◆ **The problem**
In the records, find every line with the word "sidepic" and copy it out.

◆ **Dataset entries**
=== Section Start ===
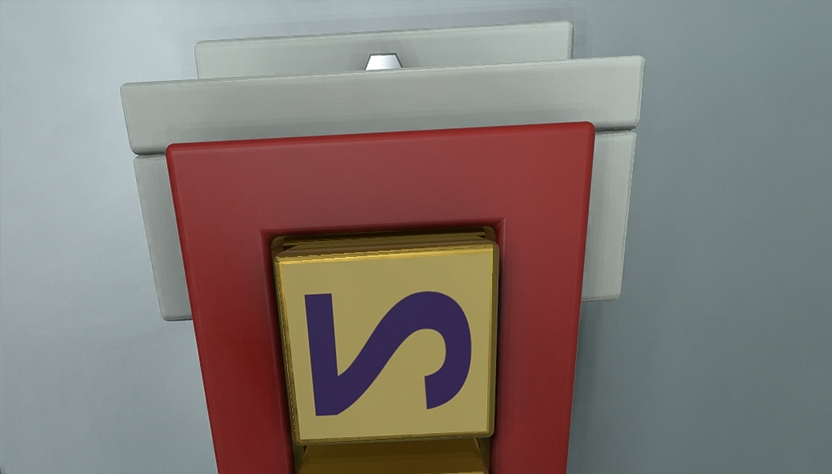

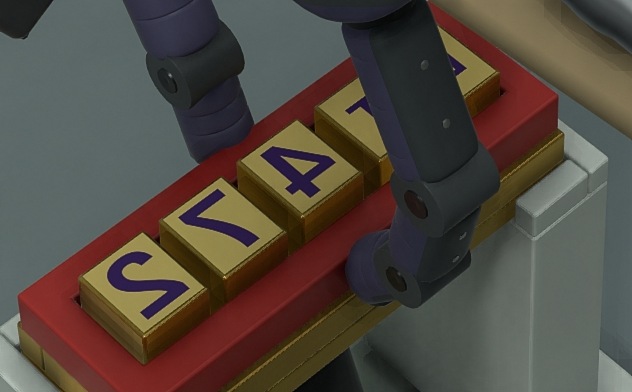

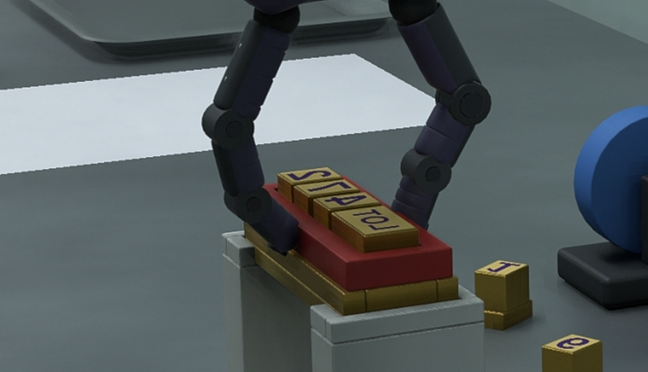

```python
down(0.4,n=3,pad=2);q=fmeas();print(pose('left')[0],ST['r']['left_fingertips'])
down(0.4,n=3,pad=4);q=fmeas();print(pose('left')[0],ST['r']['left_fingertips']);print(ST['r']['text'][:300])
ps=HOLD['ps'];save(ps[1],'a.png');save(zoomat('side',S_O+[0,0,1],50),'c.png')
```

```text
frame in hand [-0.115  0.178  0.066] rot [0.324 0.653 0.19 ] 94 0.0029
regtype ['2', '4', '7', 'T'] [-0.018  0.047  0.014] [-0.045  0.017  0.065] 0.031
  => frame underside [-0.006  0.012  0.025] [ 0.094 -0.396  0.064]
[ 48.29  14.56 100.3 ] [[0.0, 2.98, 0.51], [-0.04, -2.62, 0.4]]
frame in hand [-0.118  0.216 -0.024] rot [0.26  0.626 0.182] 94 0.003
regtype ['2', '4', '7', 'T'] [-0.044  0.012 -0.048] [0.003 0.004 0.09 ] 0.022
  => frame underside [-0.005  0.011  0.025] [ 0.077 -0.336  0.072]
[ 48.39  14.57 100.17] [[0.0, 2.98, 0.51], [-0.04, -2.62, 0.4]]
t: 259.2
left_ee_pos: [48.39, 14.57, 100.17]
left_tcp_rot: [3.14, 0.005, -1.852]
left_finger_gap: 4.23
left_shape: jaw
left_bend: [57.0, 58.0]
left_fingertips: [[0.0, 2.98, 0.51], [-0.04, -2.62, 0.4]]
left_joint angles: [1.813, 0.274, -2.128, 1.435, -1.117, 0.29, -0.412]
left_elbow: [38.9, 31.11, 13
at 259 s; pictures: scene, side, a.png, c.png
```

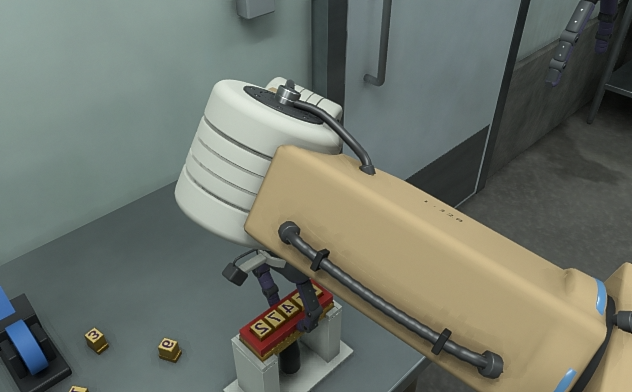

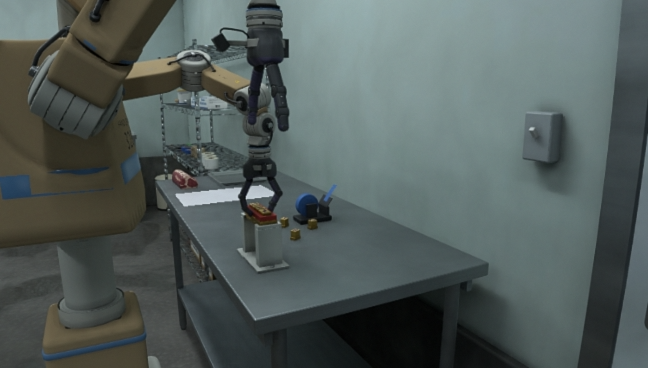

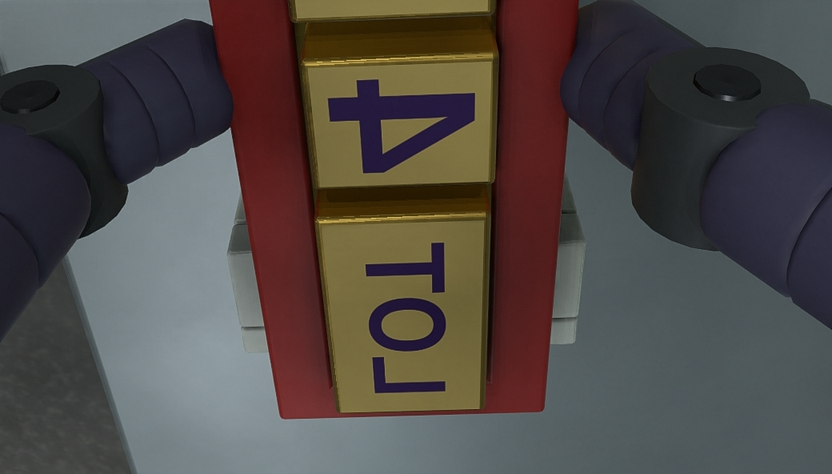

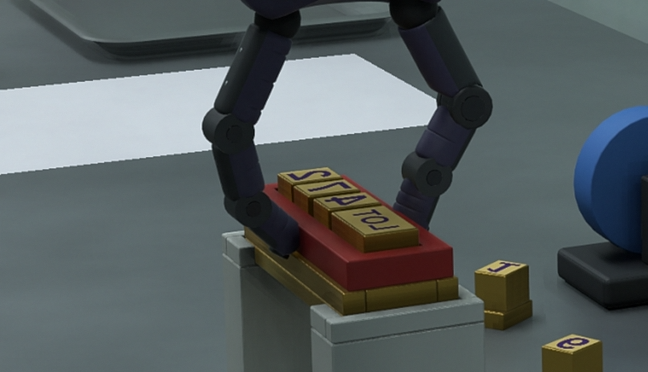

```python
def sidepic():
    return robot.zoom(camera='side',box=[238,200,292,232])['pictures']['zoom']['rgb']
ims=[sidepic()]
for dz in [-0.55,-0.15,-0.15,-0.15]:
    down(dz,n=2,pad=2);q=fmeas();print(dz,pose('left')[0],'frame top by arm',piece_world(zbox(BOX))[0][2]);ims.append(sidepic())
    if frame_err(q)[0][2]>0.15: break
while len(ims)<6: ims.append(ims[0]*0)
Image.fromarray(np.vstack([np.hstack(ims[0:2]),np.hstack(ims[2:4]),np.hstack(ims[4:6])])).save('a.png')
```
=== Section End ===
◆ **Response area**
def sidepic():
ims=[sidepic()]
    down(dz,n=2,pad=2);q=fmeas();print(dz,pose('left')[0],'frame top by arm',piece_world(zbox(BOX))[0][2]);ims.append(sidepic())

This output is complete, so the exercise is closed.